Really yes, because I look at the other children and I wonder why it touched me.But then I think and conclude that when they touch you difficult things, you will always get the prize to the end.And that keeps me constant and hoping that one day the cure will arrive.
M: I don't know what Julieta will do in his future, but I know that one of his great virtues, and that I most admire, is that he lifts us all.Even when she was bored of the punctures and so much rigor, she was the first to look forward and stood up.
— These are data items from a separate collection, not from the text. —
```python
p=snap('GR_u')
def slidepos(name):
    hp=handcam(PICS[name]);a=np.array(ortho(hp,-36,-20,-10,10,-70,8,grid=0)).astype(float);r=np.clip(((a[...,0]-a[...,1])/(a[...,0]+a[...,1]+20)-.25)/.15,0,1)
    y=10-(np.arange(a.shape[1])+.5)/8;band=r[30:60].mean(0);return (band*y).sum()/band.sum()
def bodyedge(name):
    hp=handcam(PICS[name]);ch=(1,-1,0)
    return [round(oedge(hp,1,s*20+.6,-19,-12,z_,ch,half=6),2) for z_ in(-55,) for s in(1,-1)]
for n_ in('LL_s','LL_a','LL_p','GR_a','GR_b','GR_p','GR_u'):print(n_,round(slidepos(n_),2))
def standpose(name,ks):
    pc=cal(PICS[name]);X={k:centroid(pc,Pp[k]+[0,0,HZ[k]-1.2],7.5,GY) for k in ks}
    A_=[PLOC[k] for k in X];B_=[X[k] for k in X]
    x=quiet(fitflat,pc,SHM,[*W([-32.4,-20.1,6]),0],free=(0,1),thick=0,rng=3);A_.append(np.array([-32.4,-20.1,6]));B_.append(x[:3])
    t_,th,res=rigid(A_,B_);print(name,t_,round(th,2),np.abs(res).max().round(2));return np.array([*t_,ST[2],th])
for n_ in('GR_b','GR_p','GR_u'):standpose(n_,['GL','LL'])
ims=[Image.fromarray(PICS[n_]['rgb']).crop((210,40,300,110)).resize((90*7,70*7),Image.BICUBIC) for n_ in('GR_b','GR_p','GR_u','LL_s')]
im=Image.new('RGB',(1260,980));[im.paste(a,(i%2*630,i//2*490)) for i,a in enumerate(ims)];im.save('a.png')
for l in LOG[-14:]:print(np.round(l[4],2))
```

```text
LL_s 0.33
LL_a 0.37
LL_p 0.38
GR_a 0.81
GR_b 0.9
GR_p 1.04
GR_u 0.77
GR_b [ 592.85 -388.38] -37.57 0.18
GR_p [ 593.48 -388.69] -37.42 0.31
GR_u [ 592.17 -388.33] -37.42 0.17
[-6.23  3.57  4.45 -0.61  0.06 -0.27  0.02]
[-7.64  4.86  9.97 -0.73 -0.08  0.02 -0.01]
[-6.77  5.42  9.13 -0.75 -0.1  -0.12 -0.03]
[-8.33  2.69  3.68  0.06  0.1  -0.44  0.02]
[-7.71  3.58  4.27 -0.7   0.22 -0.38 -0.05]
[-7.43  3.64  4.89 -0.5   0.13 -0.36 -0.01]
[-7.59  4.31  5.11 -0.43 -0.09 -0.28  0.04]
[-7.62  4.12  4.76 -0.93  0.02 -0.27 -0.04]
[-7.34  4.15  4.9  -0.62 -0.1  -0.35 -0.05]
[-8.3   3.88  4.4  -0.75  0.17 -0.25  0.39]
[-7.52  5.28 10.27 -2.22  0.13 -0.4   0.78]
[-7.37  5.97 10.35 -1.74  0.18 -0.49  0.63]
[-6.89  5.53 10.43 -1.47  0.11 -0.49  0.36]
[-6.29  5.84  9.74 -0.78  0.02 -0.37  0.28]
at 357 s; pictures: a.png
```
Assume what this disease implies ...
M: Of course, assume that it is not easy, but without being captured by fear.As a mom, I have suffered fed up and I am distressing when I don't see her well.However, one of the greatest achievements that we feel as a family is that we live with diabetes and not for diabetes.We understand that our daughter suffers from this condition, we have certain practices that other families do not have, as a couple maybe we do not go so much, we do not travel if the "Juli" does not travel and we restrict ourselves in some everyday things.Despite this, we work super good so and every day we are more united.In addition, although dependent insulin diabetes is medium aggressive and quite enslaving, you can live perfectly with it.If one decides that this is and struggles for that, it is finally pure will.
Julieta, you recently recorded a video, with what goal?
J: I called him "The message of hope."I wanted to convey my experience and show the confidence I have in myself, so that other children realize that they can also achieve it.They can get ahead.
M: The video is now circulating on social networks.Julieta has just opened a channel on YouTube, in which she will begin to climb content, always from the optics of looking at the glass half full.